Cannes is known for its film festival, port, and long seaside promenade. The city has a clear internal contrast between the historic Le Suquet district and the modern waterfront. It remains a structured Mediterranean resort rather than a single-purpose attraction.

What the sources say

Cannes[a] is a resort city located on the French Riviera. It is located in the Alpes-Maritimes department of Provence-Alpes-Cote d'Azur, and is the host city of the annual Cannes Film Festival, Midem, and Cannes Lions International Festival of Creativity. The city is known for its association with the rich and famous, its luxury hotels and restaurants, and for several conferences.

History
By the 2nd century BC, the Ligurian Oxybii established a settlement here known as Aegitna (Ancient Greek: Αἴγιτνα). Historians are unsure what the name means, but the connection to Greek αἴγες “waves, surf” seems evident. The second element could be compared to the Cretan and Thessalian towns of Itanos (Ἴτανος) and Iton (Ἴτων); also phonetically close is the Aetolian town of Aegitium (Αἰγίτιον). The area was a fishing village used as a port of call between the Lérins Islands.

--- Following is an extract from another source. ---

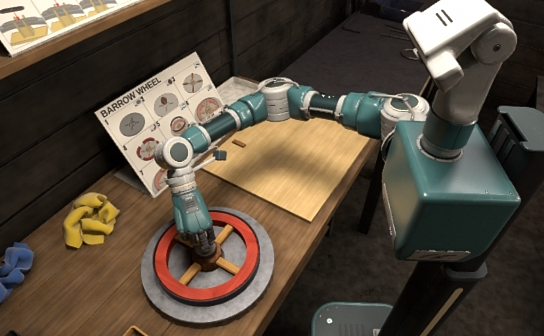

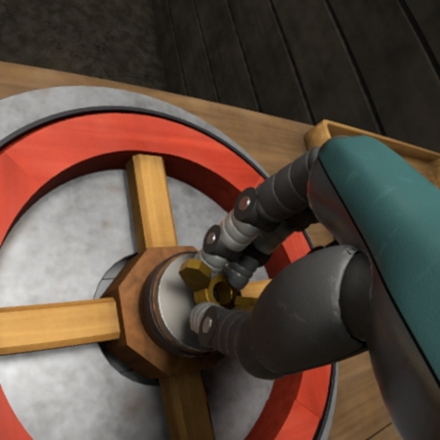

In 154 BC, it became the scene of violent but quick conflict between the troops of Quintus Opimius and the Oxybii.

In the 10th century, the town was known as Canua. The name may derive from “canna”, a reed. Canua was probably the site of a small Ligurian port, and later a Roman outpost on Le Suquet hill, suggested by Roman tombs discovered here. Le Suquet housed an 11th-century tower, which overlooked the swamps where the city now stands. Most of the ancient activity, especially protection, was on the Lérins Islands, and the history of Cannes is closely tied to the history of the islands.

An attack by the Saracens in 891, who remained until the end of the 10th century, devastated the country around Canua. The insecurity of the Lérins islands forced the monks to settle on the mainland, at the Suquet. Construction of a castle in 1035 fortified the city then known as Cannes, and at the end of the 11th century construction was started on two towers on the Lérins islands. One took a century to build.

Around 1530, Cannes detached from the monks who had controlled the city for hundreds of years and became independent.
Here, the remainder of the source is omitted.